Luci artificiali possono compromettere cicli dei grilli

Una nuova ricerca effettuata da scienziati dell’Università di Tel Aviv e dell’Università Aperta di Israele, mostrano l’inquinamento luminoso, ossia la luce prodotta da dispositivi costruiti dagli esseri umani, che si sta diffondendo sempre di più in aree sempre più vaste, può compromettere i cicli di attività notturne dei grilli maschi.
Si tratta di un bel problema per tutte le specie della superfamiglia Grylloidea. Se i maschi non riescono più ad attrarre le femmine, è palese che subentrerà un declino delle popolazioni eventualmente pericoloso sul lungo termine.

Umani stanno interrompendo ordine naturale del giorno e della notte

Secondo quanto spiega Keren Levy, professore a Tel Aviv e uno degli autori dello studio, gli esseri umani stanno interrompendo l’ordine naturale del giorno e della notte, una distinzione, quella tra la luce l’oscurità, che è alla base della vita di molte specie animali, non solo dei grilli.
Il ricercatore fa un esempio: ci sono tartarughe marine che per istinto si dirigono sempre verso la superficie più luminosa nei loro pressi, una cosa che le aiuta a trovare il mare. In molti casi, invece, si dirigono verso le strade vicino alla costa. Gli esempi sono comunque moltissimi nel mondo animale.

Gli esperimenti

I ricercatori hanno analizzato l’impatto delle luci artificiali notturne su dozzine di grilli campestri so. Questi grilli cominciano ad eseguire il loro caratteristico verso dopo il tramonto e durante tutta la notte, terminando poi non appena spunta il sole.
I ricercatori hanno sottoposto a luci artificiali notturne con quattro condizioni di luce per tutta la loro vita, dalla nascita fino allo stadio adulto. Scoprivano che il 5% dei grilli sottoposti ad un’illuminazione parziale durante le ore notturne perdeva del tutto il ritmo naturale. Tra i grilli esposti a luce costante 24 ore su 24 e sette giorni su sette, invece, era il 29% perdere del tutto il ritmo naturale.

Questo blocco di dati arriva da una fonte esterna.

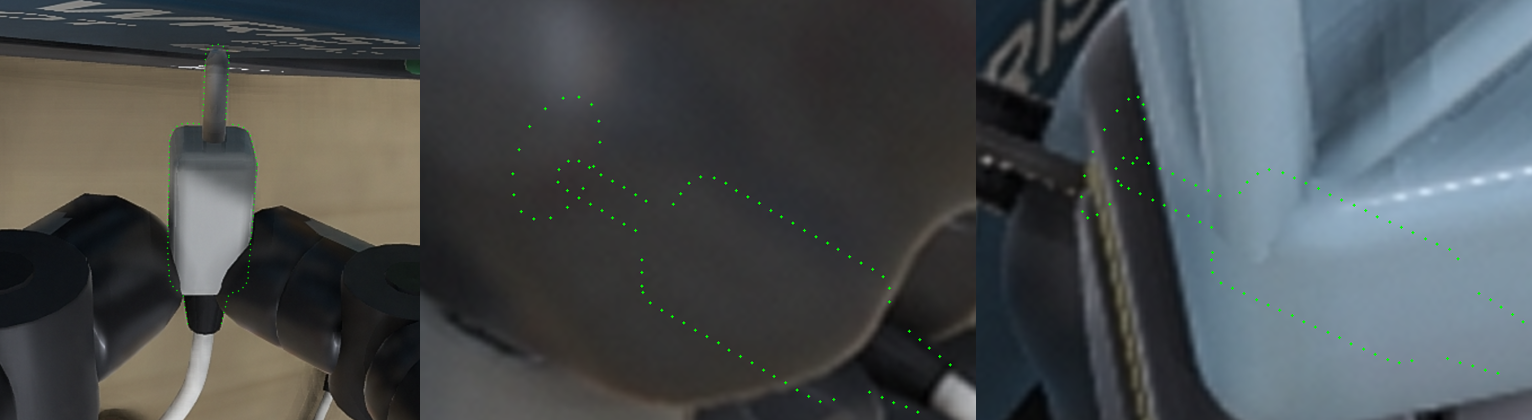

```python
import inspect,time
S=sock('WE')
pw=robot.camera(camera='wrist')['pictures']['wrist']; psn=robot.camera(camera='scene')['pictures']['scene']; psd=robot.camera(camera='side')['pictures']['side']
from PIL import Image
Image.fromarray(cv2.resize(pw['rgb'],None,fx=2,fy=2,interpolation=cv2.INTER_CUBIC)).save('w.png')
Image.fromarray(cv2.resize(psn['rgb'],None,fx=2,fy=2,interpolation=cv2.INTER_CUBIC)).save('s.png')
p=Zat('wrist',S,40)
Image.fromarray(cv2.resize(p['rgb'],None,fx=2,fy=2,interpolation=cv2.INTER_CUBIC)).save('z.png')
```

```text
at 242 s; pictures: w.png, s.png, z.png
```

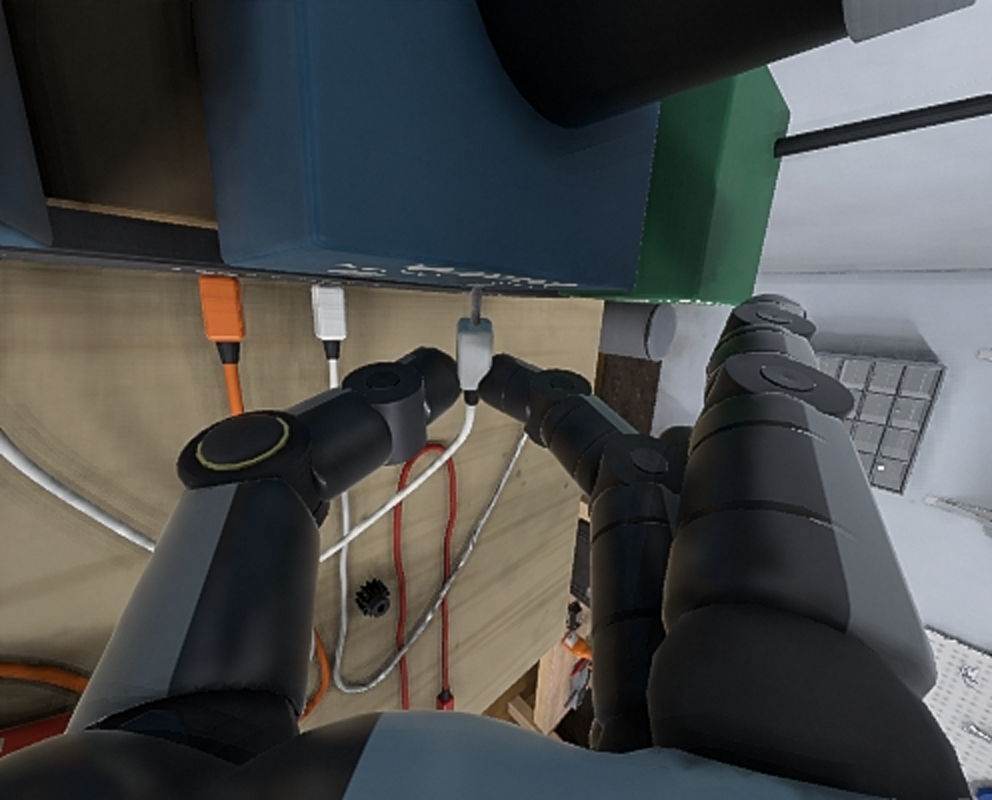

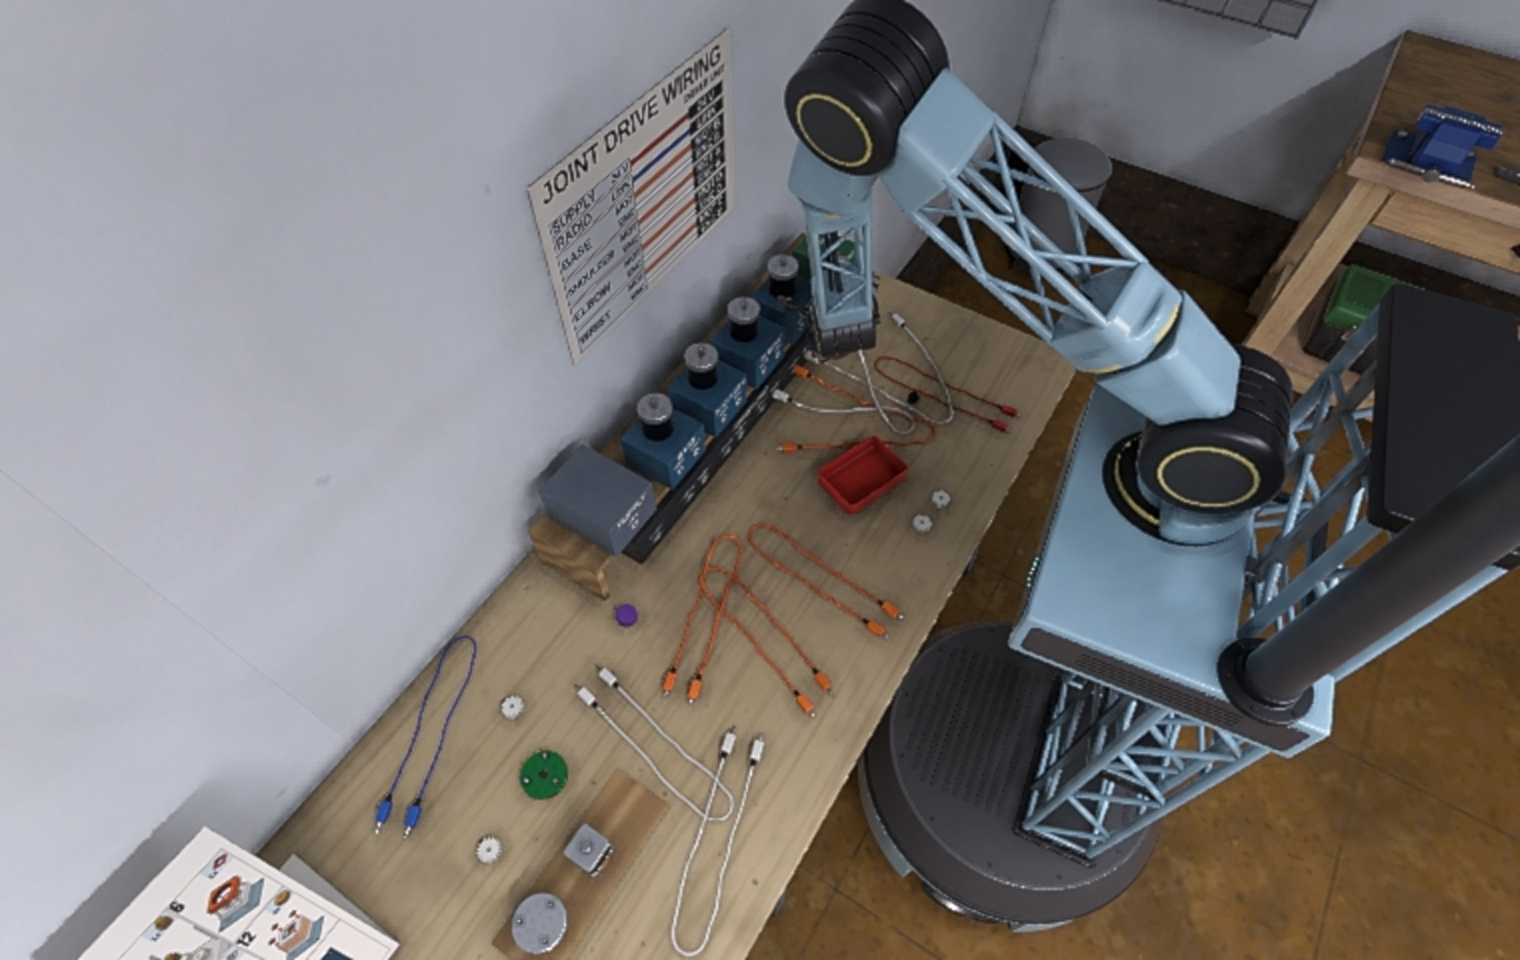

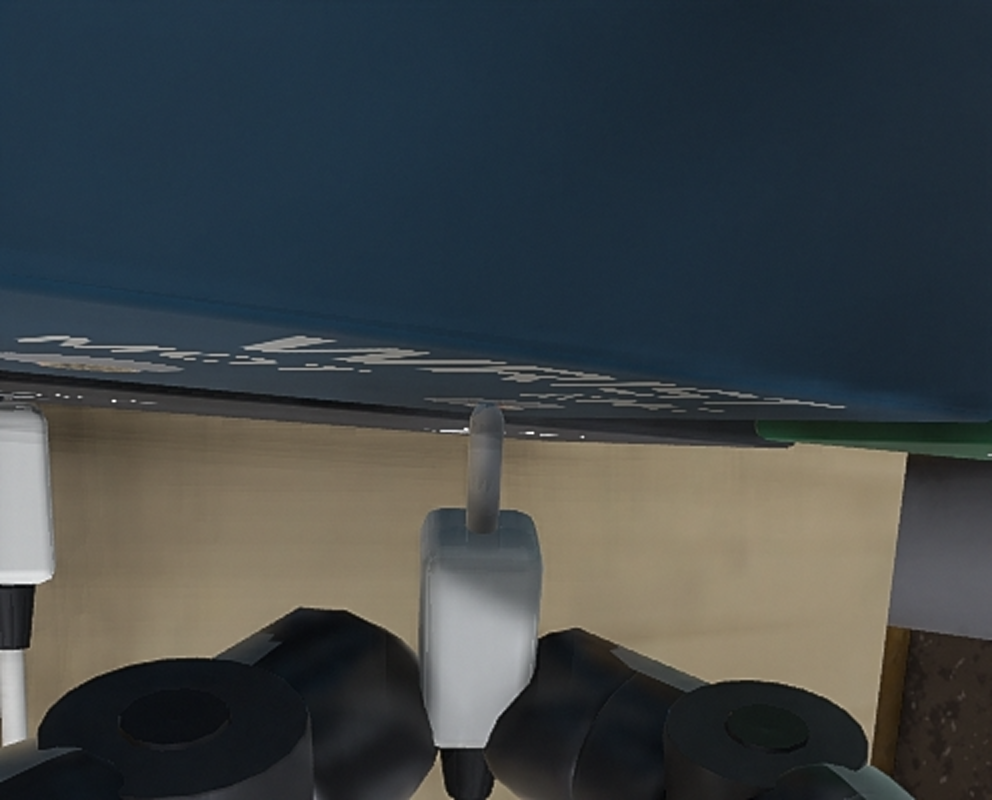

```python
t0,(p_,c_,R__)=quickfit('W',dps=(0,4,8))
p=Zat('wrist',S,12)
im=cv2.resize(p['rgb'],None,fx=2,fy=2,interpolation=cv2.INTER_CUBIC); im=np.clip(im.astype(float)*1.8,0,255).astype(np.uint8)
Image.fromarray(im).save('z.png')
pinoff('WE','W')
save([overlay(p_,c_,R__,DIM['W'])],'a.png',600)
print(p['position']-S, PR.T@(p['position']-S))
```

Ciclo luce-buio si interrompeva

Nei grilli che perdevano il ritmo il ciclo luce-buio si interrompeva: cominciavano a seguire una sorta di orologio interiore, privo di qualsiasi ritmo, ed erano attivi o addormentati indipendentemente dall’orario, cantando anche di giorno. Si tratta di effetti che molto probabilmente si verificano anche in natura, risultati che potrebbero compromettere gravemente le modalità di attrazione tra i grilli maschi e quelli femmine e quindi i livelli di riproduzione della specie.

Note e approfondimenti

  1. Lifelong exposure to artificial light at night impacts stridulation and locomotion activity patterns in the cricket Gryllus bimaculatus | Proceedings of the Royal Society B: Biological Sciences (IA) (DOI: 10.1098/rspb.2021.1626)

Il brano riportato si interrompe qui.